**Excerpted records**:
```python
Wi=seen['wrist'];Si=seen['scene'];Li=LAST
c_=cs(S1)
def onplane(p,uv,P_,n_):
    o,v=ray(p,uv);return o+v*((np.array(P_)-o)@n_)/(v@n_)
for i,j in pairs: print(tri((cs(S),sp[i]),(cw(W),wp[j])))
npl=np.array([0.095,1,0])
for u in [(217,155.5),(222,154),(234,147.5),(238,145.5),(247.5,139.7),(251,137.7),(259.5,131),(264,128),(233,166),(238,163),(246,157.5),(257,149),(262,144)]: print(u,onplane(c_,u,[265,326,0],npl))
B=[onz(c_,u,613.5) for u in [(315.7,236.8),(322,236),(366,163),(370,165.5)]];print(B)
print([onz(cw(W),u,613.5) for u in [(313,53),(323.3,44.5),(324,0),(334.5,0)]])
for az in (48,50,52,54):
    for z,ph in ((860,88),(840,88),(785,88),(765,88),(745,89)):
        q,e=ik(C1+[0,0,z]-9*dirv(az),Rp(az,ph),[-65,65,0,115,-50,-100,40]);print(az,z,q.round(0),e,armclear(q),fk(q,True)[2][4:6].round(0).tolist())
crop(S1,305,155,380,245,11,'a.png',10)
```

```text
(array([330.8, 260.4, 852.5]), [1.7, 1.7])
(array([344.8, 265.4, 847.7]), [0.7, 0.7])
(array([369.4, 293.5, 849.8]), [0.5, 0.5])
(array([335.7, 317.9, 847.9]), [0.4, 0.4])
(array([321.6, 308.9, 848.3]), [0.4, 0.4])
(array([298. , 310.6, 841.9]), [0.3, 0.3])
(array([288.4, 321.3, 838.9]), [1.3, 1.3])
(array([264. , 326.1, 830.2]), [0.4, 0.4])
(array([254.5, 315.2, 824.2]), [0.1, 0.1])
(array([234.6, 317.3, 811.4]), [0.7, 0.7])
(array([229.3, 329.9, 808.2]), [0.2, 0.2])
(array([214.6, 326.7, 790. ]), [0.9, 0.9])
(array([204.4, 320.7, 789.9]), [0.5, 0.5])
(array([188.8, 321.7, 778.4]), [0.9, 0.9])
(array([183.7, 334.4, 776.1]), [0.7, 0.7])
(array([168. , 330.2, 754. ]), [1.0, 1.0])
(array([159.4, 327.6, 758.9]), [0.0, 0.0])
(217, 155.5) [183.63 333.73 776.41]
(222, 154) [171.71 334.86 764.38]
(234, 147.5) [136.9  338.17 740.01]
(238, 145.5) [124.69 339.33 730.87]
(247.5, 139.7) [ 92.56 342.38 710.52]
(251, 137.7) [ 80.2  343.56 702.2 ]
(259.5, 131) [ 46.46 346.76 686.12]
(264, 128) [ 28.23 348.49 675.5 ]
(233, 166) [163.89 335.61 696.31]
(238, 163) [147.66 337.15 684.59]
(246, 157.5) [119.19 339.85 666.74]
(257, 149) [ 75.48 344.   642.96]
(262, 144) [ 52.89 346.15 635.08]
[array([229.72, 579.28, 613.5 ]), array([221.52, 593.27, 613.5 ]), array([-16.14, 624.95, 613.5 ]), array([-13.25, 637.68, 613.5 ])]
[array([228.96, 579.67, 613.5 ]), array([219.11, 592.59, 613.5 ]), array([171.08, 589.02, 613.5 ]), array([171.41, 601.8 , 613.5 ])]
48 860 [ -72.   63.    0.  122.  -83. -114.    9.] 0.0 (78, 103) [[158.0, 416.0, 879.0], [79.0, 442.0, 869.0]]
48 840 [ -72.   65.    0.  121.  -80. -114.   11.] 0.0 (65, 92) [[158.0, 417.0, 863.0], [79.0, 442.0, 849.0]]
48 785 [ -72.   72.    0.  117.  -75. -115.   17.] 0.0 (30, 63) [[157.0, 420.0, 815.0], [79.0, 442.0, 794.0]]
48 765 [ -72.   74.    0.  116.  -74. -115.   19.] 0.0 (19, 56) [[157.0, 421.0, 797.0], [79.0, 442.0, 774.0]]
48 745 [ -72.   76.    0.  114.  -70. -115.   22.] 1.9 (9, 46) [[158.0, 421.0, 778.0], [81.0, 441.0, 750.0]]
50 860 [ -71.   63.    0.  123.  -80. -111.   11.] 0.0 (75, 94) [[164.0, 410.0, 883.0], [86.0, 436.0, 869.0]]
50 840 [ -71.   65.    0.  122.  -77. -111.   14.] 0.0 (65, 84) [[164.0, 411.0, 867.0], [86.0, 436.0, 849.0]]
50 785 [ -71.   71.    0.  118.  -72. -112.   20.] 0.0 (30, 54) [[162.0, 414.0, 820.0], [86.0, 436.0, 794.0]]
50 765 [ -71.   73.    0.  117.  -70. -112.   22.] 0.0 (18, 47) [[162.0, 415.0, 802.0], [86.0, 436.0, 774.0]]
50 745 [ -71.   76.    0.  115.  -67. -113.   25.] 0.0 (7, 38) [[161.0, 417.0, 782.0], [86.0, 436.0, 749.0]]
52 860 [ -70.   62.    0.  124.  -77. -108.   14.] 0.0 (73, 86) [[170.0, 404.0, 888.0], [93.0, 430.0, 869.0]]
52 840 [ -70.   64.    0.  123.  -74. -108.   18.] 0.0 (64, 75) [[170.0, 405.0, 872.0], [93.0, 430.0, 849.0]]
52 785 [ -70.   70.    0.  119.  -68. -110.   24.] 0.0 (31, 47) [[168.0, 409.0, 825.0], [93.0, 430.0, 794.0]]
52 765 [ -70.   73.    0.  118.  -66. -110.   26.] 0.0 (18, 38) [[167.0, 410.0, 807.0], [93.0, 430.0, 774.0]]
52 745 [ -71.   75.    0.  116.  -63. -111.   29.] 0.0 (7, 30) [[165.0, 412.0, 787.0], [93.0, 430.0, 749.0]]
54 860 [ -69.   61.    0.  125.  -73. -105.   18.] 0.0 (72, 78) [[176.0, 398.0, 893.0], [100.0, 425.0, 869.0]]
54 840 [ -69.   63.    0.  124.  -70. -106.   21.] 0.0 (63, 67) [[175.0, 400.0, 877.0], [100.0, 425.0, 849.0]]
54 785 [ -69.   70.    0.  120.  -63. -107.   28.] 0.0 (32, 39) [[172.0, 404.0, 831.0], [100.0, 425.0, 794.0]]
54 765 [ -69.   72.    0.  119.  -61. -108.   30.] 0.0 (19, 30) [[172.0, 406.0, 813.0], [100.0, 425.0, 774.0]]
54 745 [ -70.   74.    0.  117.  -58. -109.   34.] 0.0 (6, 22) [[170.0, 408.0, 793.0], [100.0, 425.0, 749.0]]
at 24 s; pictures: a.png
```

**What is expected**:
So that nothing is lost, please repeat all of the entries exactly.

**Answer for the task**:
```python
Wi=seen['wrist'];Si=seen['scene'];Li=LAST
c_=cs(S1)
def onplane(p,uv,P_,n_):
    o,v=ray(p,uv);return o+v*((np.array(P_)-o)@n_)/(v@n_)
for i,j in pairs: print(tri((cs(S),sp[i]),(cw(W),wp[j])))
npl=np.array([0.095,1,0])
for u in [(217,155.5),(222,154),(234,147.5),(238,145.5),(247.5,139.7),(251,137.7),(259.5,131),(264,128),(233,166),(238,163),(246,157.5),(257,149),(262,144)]: print(u,onplane(c_,u,[265,326,0],npl))
B=[onz(c_,u,613.5) for u in [(315.7,236.8),(322,236),(366,163),(370,165.5)]];print(B)
print([onz(cw(W),u,613.5) for u in [(313,53),(323.3,44.5),(324,0),(334.5,0)]])
for az in (48,50,52,54):
    for z,ph in ((860,88),(840,88),(785,88),(765,88),(745,89)):
        q,e=ik(C1+[0,0,z]-9*dirv(az),Rp(az,ph),[-65,65,0,115,-50,-100,40]);print(az,z,q.round(0),e,armclear(q),fk(q,True)[2][4:6].round(0).tolist())
crop(S1,305,155,380,245,11,'a.png',10)
```

```text
(array([330.8, 260.4, 852.5]), [1.7, 1.7])
(array([344.8, 265.4, 847.7]), [0.7, 0.7])
(array([369.4, 293.5, 849.8]), [0.5, 0.5])
(array([335.7, 317.9, 847.9]), [0.4, 0.4])
(array([321.6, 308.9, 848.3]), [0.4, 0.4])
(array([298. , 310.6, 841.9]), [0.3, 0.3])
(array([288.4, 321.3, 838.9]), [1.3, 1.3])
(array([264. , 326.1, 830.2]), [0.4, 0.4])
(array([254.5, 315.2, 824.2]), [0.1, 0.1])
(array([234.6, 317.3, 811.4]), [0.7, 0.7])
(array([229.3, 329.9, 808.2]), [0.2, 0.2])
(array([214.6, 326.7, 790. ]), [0.9, 0.9])
(array([204.4, 320.7, 789.9]), [0.5, 0.5])
(array([188.8, 321.7, 778.4]), [0.9, 0.9])
(array([183.7, 334.4, 776.1]), [0.7, 0.7])
(array([168. , 330.2, 754. ]), [1.0, 1.0])
(array([159.4, 327.6, 758.9]), [0.0, 0.0])
(217, 155.5) [183.63 333.73 776.41]
(222, 154) [171.71 334.86 764.38]
(234, 147.5) [136.9  338.17 740.01]
(238, 145.5) [124.69 339.33 730.87]
(247.5, 139.7) [ 92.56 342.38 710.52]
(251, 137.7) [ 80.2  343.56 702.2 ]
(259.5, 131) [ 46.46 346.76 686.12]
(264, 128) [ 28.23 348.49 675.5 ]
(233, 166) [163.89 335.61 696.31]
(238, 163) [147.66 337.15 684.59]
(246, 157.5) [119.19 339.85 666.74]
(257, 149) [ 75.48 344.   642.96]
(262, 144) [ 52.89 346.15 635.08]
[array([229.72, 579.28, 613.5 ]), array([221.52, 593.27, 613.5 ]), array([-16.14, 624.95, 613.5 ]), array([-13.25, 637.68, 613.5 ])]
[array([228.96, 579.67, 613.5 ]), array([219.11, 592.59, 613.5 ]), array([171.08, 589.02, 613.5 ]), array([171.41, 601.8 , 613.5 ])]
48 860 [ -72.   63.    0.  122.  -83. -114.    9.] 0.0 (78, 103) [[158.0, 416.0, 879.0], [79.0, 442.0, 869.0]]
48 840 [ -72.   65.    0.  121.  -80. -114.   11.] 0.0 (65, 92) [[158.0, 417.0, 863.0], [79.0, 442.0, 849.0]]
48 785 [ -72.   72.    0.  117.  -75. -115.   17.] 0.0 (30, 63) [[157.0, 420.0, 815.0], [79.0, 442.0, 794.0]]
48 765 [ -72.   74.    0.  116.  -74. -115.   19.] 0.0 (19, 56) [[157.0, 421.0, 797.0], [79.0, 442.0, 774.0]]
48 745 [ -72.   76.    0.  114.  -70. -115.   22.] 1.9 (9, 46) [[158.0, 421.0, 778.0], [81.0, 441.0, 750.0]]
50 860 [ -71.   63.    0.  123.  -80. -111.   11.] 0.0 (75, 94) [[164.0, 410.0, 883.0], [86.0, 436.0, 869.0]]
50 840 [ -71.   65.    0.  122.  -77. -111.   14.] 0.0 (65, 84) [[164.0, 411.0, 867.0], [86.0, 436.0, 849.0]]
50 785 [ -71.   71.    0.  118.  -72. -112.   20.] 0.0 (30, 54) [[162.0, 414.0, 820.0], [86.0, 436.0, 794.0]]
50 765 [ -71.   73.    0.  117.  -70. -112.   22.] 0.0 (18, 47) [[162.0, 415.0, 802.0], [86.0, 436.0, 774.0]]
50 745 [ -71.   76.    0.  115.  -67. -113.   25.] 0.0 (7, 38) [[161.0, 417.0, 782.0], [86.0, 436.0, 749.0]]
52 860 [ -70.   62.    0.  124.  -77. -108.   14.] 0.0 (73, 86) [[170.0, 404.0, 888.0], [93.0, 430.0, 869.0]]
52 840 [ -70.   64.    0.  123.  -74. -108.   18.] 0.0 (64, 75) [[170.0, 405.0, 872.0], [93.0, 430.0, 849.0]]
52 785 [ -70.   70.    0.  119.  -68. -110.   24.] 0.0 (31, 47) [[168.0, 409.0, 825.0], [93.0, 430.0, 794.0]]
52 765 [ -70.   73.    0.  118.  -66. -110.   26.] 0.0 (18, 38) [[167.0, 410.0, 807.0], [93.0, 430.0, 774.0]]
52 745 [ -71.   75.    0.  116.  -63. -111.   29.] 0.0 (7, 30) [[165.0, 412.0, 787.0], [93.0, 430.0, 749.0]]
54 860 [ -69.   61.    0.  125.  -73. -105.   18.] 0.0 (72, 78) [[176.0, 398.0, 893.0], [100.0, 425.0, 869.0]]
54 840 [ -69.   63.    0.  124.  -70. -106.   21.] 0.0 (63, 67) [[175.0, 400.0, 877.0], [100.0, 425.0, 849.0]]
54 785 [ -69.   70.    0.  120.  -63. -107.   28.] 0.0 (32, 39) [[172.0, 404.0, 831.0], [100.0, 425.0, 794.0]]
54 765 [ -69.   72.    0.  119.  -61. -108.   30.] 0.0 (19, 30) [[172.0, 406.0, 813.0], [100.0, 425.0, 774.0]]
54 745 [ -70.   74.    0.  117.  -58. -109.   34.] 0.0 (6, 22) [[170.0, 408.0, 793.0], [100.0, 425.0, 749.0]]
at 24 s; pictures: a.png
```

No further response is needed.